Introduction to Nuclear Chemistry

  • Core Concept: Unlike general chemistry which focuses on electrons, nuclear chemistry focuses on the changes in the nucleus.
  • Mass Defect: The mass of an atom is less than the sum of the masses of its individual protons and neutrons.
  • Nuclear Binding Energy: The "missing mass" (mass defect) provides the energy to hold the nucleus together, calculated by E=mc2E = mc^2.
    • cc (Speed of Light) =3×108m/s= 3 \times 10^8 \, \text{m/s}.
    • Binding energies are extremely large, on the order of billions of kJmol1kJ \, mol^{-1}.
  • Notation: ZAX{}^{A}_{Z}X, where AA is the mass number (protons + neutrons) and ZZ is the atomic number (protons).
  • Band of Stability:
    • A specific ratio of neutrons to protons is required for a nucleus to be stable.
    • Lighter nuclei need a 1:11:1 ratio; heavier nuclei require more neutrons to buffer proton repulsion.
    • Nuclei outside this "blue band" are radioactive and will spontaneously decay.

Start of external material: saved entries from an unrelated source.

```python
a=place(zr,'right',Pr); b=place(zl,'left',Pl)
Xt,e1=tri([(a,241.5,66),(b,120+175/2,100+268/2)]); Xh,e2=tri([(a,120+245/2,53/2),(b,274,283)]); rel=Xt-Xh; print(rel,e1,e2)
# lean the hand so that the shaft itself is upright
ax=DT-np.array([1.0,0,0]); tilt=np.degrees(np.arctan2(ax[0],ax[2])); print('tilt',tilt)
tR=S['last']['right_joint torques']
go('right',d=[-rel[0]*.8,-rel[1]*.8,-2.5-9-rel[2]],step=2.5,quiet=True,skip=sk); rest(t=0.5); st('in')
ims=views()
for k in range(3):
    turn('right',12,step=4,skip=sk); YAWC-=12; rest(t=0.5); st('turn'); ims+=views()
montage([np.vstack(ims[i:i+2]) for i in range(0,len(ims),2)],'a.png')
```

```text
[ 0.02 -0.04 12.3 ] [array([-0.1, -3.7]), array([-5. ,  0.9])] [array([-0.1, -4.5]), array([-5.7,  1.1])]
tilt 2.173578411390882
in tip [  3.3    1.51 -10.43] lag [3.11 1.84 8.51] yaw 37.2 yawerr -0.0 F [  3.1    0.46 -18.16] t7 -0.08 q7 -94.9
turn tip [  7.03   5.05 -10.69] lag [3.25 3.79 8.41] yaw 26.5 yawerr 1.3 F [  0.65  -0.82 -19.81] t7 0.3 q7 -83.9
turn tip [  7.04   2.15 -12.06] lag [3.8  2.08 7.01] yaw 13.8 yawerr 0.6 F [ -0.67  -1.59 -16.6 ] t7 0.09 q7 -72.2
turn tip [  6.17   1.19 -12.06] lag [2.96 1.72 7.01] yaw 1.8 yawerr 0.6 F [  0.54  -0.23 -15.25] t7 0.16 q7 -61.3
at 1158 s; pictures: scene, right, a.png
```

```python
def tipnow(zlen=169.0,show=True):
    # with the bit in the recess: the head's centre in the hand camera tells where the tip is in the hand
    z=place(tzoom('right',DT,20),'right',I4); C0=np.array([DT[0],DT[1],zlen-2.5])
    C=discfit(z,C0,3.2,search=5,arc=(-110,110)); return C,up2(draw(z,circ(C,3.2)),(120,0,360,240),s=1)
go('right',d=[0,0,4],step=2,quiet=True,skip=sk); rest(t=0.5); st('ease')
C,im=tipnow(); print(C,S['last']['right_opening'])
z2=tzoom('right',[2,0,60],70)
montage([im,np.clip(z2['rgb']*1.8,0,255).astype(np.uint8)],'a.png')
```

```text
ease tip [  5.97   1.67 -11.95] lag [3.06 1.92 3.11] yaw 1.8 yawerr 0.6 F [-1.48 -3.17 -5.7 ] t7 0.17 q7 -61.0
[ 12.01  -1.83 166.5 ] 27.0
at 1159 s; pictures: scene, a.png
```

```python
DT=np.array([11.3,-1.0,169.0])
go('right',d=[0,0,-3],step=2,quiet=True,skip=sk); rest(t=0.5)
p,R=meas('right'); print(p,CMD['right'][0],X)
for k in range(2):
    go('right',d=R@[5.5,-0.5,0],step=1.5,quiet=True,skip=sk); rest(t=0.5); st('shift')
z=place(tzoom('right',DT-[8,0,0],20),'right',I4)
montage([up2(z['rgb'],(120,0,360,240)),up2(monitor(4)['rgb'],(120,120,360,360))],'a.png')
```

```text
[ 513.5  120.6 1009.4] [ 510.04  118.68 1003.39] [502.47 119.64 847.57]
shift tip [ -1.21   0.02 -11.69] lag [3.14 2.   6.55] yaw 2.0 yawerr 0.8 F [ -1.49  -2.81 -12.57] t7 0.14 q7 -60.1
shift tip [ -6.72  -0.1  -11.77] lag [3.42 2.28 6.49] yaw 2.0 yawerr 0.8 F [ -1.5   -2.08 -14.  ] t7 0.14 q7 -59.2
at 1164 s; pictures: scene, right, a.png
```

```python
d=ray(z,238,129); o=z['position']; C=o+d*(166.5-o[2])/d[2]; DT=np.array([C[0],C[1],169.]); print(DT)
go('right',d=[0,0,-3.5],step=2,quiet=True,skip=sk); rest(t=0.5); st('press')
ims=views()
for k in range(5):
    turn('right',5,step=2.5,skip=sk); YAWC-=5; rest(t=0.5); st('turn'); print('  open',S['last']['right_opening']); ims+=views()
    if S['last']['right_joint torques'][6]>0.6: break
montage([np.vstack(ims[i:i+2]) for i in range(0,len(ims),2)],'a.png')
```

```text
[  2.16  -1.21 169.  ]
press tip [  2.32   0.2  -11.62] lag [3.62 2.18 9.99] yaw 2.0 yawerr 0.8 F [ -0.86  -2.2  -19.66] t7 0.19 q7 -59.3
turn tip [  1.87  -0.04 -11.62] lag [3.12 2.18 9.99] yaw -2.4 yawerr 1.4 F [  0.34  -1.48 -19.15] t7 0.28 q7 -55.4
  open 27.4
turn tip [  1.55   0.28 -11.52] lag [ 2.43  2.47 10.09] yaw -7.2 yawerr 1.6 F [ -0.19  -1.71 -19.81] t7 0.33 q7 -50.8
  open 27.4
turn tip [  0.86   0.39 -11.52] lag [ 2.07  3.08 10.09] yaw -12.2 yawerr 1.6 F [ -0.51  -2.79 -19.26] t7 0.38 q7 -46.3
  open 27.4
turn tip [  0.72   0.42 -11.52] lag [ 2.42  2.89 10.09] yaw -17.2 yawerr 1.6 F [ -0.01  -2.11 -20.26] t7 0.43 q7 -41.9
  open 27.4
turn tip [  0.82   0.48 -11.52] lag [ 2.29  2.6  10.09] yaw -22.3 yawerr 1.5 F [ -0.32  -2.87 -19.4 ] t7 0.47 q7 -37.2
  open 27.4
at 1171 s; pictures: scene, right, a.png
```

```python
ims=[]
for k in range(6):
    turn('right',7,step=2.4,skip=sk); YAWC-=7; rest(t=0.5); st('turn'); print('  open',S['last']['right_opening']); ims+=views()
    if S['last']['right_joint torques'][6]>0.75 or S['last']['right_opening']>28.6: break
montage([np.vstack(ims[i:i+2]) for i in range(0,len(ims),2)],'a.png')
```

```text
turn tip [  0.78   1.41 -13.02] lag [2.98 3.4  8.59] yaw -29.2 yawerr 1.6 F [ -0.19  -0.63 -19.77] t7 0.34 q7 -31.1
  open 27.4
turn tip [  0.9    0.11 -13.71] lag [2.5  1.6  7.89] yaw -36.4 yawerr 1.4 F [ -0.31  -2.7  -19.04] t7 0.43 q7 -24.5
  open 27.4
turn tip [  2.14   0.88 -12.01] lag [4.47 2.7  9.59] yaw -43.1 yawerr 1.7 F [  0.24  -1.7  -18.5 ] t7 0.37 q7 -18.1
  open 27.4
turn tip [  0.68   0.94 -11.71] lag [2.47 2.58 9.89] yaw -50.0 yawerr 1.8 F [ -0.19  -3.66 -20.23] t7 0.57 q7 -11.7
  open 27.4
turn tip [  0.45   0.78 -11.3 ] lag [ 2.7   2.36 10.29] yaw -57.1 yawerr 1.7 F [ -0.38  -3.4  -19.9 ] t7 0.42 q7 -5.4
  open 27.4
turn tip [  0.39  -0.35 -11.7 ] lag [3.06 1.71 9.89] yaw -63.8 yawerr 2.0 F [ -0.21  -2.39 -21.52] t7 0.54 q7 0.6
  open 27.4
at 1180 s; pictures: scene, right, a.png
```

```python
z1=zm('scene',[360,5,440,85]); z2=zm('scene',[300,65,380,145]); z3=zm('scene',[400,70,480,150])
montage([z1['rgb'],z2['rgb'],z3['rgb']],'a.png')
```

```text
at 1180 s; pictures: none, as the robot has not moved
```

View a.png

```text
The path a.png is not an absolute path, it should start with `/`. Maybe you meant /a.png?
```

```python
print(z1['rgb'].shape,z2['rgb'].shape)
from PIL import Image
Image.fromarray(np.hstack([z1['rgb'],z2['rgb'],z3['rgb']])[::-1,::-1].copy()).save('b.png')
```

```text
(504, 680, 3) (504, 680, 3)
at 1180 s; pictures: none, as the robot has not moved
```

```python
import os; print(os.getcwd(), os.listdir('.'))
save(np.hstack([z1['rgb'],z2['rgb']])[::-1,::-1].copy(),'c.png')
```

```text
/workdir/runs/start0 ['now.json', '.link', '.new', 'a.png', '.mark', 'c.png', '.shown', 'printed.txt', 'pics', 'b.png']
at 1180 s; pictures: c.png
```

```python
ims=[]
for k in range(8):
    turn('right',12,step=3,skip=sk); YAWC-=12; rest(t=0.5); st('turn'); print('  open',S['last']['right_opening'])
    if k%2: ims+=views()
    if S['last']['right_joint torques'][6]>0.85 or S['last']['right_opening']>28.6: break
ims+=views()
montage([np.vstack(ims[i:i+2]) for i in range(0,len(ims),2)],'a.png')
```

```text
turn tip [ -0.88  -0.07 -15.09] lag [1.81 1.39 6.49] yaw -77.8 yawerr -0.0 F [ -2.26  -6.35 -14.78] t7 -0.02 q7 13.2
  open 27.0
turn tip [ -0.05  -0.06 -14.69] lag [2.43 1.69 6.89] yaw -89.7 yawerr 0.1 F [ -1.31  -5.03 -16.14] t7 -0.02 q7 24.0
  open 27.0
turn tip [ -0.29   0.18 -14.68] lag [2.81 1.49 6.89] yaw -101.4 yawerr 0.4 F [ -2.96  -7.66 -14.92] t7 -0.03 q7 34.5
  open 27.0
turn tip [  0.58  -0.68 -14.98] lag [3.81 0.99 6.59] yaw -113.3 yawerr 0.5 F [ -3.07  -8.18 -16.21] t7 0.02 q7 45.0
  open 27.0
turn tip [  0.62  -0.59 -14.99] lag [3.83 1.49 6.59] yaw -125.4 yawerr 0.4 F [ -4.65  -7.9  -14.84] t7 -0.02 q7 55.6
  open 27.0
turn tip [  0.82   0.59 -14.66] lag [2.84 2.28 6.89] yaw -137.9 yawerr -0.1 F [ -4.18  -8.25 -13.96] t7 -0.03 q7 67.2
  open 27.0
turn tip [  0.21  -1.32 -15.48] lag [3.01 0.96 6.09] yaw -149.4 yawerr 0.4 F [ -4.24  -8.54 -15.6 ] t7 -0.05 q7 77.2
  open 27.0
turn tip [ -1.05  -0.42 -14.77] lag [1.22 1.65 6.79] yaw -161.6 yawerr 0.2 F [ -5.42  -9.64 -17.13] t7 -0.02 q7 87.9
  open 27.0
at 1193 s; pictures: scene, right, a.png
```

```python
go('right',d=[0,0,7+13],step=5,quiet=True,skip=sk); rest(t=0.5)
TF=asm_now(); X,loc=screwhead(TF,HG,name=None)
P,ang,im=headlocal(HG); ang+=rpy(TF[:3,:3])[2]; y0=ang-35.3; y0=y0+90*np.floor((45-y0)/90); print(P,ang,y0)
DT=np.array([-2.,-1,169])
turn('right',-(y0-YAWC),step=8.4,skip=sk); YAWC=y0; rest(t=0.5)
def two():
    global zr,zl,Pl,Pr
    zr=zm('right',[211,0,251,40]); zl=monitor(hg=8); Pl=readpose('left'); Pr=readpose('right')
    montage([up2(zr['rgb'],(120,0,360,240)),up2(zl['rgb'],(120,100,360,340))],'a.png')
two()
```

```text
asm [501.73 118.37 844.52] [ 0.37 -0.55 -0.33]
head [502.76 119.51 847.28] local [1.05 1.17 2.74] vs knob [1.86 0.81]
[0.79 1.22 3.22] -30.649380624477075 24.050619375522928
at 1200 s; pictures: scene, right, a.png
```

Radioactive Decay and Balancing Nuclear Equations

  • Common Particles in Nuclear Reactions:
    • Alpha Particle (α\alpha): Identical to a Helium nucleus (24He{}^{4}_{2}He).
    • Beta Particle (β\beta): A high-energy electron (10e{}^{0}_{-1}e).
    • Gamma Ray (γ\gamma): Pure high-energy electromagnetic radiation (00γ{}^{0}_{0}\gamma).
    • Positron: A positive electron (+10e{}^{0}_{+1}e).
    • Neutron: 01n{}^{1}_{0}n.
    • Proton: 11H{}^{1}_{1}H or 11p{}^{1}_{1}p.
  • Balancing Rules:
    • The sum of mass numbers (top) on the reactant side must equal the sum on the product side.
    • The sum of atomic numbers (bottom) must be equal on both sides.
  • Parent and Daughter: The starting unstable isotope is the "parent"; the resulting products are "daughters."
  • Decay Series: A sequence of decay events a nucleus undergo to reach a stable state (e.g., the Uranium-238 family). Many decay series end with Lead.

Questions & Discussion

  • Q: Where was the video on Canvas?
  • A: The professor admitted to a mistake, having forgotten to click the "publish" button on the module. The content was covered in person instead.
  • Q: What math do we need for the final?
  • A: The final will include big-picture take-home messages and review of integrated rate laws (kinetics), but no "hard" new math types. Two note cards are allowed for the final exam.
  • Q: Is there a nuclear power plant in Washington?
  • A: Students identified Hanford, though it is noted as being somewhat distant and currently focused on decommissioning/cleanup rather than active power generation.